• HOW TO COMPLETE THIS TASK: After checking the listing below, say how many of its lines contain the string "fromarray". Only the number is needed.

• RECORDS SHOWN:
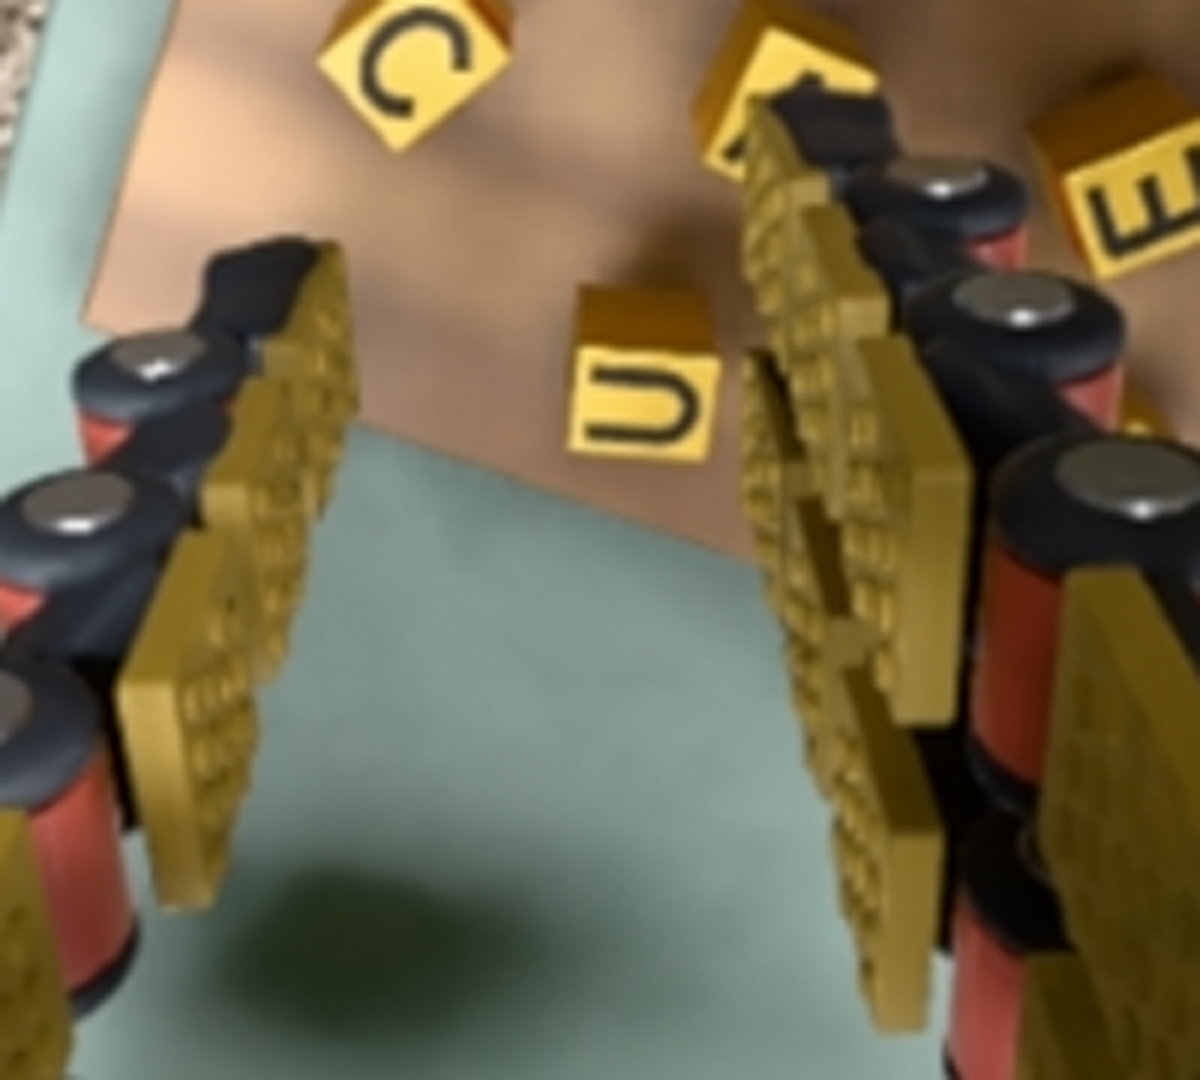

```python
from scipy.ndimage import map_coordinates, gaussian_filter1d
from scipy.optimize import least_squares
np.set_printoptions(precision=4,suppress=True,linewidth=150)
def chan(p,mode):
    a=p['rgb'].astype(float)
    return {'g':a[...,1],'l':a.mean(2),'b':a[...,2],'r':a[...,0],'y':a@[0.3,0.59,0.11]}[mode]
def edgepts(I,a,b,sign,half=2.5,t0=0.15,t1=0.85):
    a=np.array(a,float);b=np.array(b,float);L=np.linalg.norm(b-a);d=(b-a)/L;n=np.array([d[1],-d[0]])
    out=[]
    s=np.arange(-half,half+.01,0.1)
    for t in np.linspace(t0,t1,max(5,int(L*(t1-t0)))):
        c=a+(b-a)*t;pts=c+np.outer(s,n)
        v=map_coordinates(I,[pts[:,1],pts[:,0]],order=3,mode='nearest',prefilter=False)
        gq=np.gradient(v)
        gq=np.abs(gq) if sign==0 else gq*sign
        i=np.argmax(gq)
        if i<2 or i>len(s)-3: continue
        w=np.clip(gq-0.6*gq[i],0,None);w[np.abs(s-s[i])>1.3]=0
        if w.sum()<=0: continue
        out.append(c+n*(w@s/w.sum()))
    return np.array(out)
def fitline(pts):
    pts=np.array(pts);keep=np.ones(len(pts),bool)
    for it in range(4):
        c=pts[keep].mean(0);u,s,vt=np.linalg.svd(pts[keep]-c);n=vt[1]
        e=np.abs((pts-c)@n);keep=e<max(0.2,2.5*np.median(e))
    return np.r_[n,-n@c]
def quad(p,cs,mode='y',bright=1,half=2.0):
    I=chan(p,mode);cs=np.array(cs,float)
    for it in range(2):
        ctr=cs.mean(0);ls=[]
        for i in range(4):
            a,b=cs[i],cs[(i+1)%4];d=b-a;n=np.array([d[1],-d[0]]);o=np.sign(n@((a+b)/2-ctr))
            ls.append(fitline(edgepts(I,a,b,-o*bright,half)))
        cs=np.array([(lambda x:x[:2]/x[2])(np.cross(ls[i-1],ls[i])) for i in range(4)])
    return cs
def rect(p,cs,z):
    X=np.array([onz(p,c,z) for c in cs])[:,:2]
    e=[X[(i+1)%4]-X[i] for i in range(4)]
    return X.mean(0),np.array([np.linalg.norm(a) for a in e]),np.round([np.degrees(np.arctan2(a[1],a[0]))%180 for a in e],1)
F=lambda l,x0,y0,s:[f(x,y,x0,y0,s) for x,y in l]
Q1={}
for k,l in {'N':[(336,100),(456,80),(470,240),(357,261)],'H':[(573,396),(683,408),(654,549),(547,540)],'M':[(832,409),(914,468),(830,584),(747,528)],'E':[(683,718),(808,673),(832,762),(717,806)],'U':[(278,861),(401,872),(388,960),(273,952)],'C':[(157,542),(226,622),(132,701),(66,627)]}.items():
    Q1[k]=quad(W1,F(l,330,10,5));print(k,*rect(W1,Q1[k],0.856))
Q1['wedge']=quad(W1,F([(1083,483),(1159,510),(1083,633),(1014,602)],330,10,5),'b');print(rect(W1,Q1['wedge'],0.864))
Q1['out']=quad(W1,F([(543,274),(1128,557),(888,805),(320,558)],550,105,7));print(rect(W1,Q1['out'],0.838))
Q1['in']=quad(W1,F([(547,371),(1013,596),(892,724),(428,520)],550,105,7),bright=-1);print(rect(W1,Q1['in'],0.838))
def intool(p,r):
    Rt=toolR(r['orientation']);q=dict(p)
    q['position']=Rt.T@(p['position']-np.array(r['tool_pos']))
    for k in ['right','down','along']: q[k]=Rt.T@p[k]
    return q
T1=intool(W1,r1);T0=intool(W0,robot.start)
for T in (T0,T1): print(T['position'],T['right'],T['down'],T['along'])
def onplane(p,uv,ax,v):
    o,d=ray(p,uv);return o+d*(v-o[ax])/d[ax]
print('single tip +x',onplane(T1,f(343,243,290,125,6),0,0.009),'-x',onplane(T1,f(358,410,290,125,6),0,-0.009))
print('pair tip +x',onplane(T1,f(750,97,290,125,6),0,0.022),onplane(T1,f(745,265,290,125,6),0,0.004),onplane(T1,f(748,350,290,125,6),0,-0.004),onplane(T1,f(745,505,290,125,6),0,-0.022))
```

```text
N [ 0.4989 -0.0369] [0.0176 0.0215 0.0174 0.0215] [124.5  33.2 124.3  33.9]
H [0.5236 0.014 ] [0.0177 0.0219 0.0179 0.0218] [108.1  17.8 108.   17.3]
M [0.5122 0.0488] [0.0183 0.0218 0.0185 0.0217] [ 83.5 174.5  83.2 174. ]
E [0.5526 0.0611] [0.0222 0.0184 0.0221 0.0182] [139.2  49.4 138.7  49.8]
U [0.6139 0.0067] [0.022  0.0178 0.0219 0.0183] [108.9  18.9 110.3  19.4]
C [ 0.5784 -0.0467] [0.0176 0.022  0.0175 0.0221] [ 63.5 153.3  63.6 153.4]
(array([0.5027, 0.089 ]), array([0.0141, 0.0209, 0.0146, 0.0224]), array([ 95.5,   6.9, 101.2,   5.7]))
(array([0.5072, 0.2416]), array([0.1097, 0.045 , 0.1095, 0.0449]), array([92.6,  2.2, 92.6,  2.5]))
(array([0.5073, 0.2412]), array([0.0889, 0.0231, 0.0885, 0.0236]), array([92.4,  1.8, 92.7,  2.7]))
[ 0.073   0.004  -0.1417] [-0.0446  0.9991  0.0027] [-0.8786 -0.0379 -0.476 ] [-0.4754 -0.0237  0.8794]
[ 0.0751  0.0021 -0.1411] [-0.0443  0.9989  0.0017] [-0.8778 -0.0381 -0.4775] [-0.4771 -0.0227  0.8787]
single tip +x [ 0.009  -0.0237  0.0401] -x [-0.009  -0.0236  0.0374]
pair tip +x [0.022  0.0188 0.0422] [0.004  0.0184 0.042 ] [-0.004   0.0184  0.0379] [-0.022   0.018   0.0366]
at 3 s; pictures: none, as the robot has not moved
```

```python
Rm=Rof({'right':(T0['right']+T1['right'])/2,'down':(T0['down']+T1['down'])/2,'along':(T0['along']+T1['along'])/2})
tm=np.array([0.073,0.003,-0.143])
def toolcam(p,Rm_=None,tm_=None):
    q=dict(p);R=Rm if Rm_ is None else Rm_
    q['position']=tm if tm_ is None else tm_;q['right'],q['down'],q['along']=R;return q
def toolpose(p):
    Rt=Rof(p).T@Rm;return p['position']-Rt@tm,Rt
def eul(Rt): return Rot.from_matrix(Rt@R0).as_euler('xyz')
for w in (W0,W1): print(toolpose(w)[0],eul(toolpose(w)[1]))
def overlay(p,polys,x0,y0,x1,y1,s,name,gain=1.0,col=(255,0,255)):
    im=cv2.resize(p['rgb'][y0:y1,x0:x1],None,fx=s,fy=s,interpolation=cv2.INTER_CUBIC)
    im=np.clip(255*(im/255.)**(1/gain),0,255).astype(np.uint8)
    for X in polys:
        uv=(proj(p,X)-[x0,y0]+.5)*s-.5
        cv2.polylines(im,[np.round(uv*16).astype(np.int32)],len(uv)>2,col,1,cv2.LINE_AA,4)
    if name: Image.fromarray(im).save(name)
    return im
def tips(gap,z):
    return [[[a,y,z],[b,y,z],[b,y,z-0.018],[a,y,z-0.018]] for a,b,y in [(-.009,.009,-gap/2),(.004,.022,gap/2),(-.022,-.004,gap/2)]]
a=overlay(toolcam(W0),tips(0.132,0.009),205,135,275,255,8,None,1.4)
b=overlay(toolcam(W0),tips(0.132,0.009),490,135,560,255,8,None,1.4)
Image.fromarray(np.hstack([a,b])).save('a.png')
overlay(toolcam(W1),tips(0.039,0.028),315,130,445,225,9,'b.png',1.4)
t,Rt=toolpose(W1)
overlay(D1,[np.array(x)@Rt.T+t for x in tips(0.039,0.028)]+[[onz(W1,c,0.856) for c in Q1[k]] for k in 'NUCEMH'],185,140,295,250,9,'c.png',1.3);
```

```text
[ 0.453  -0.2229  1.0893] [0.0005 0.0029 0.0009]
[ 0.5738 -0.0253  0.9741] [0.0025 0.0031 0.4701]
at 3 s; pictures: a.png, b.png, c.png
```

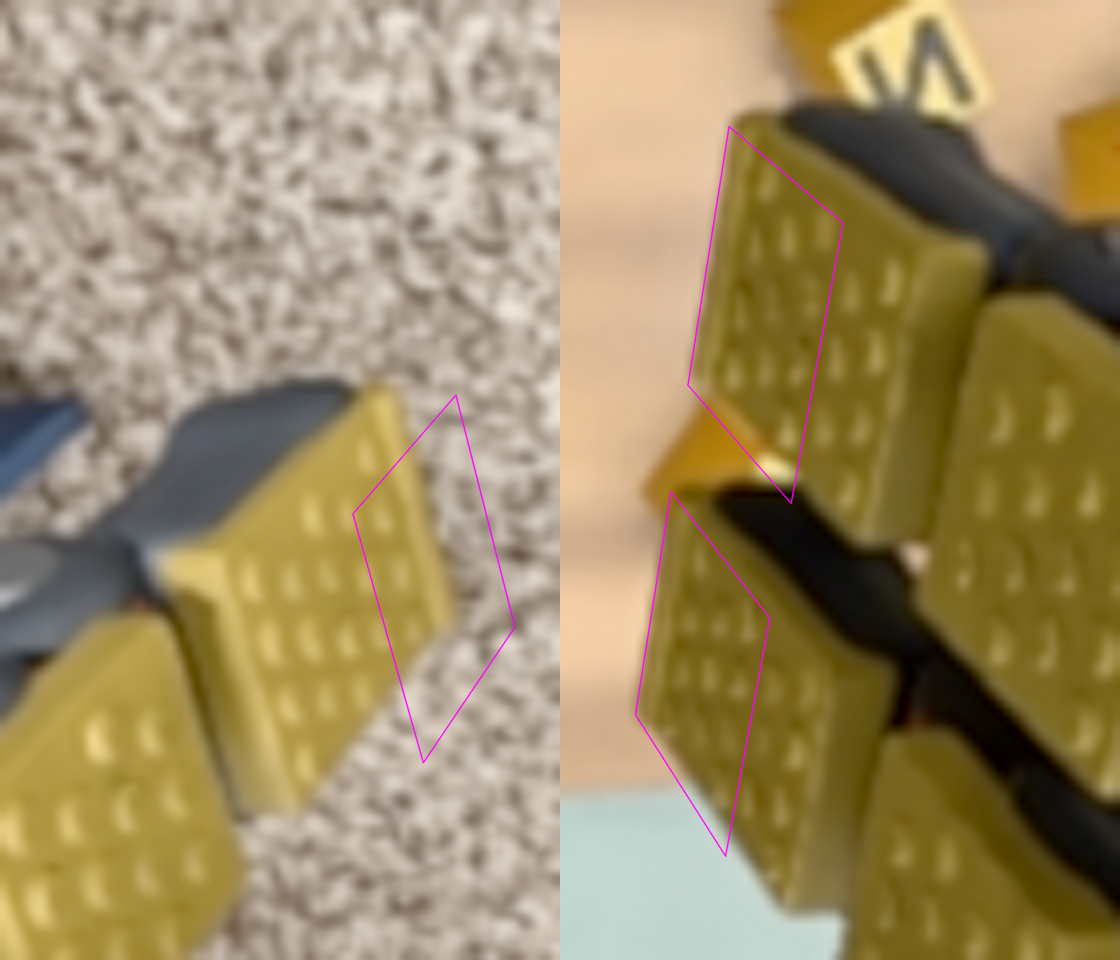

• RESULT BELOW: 2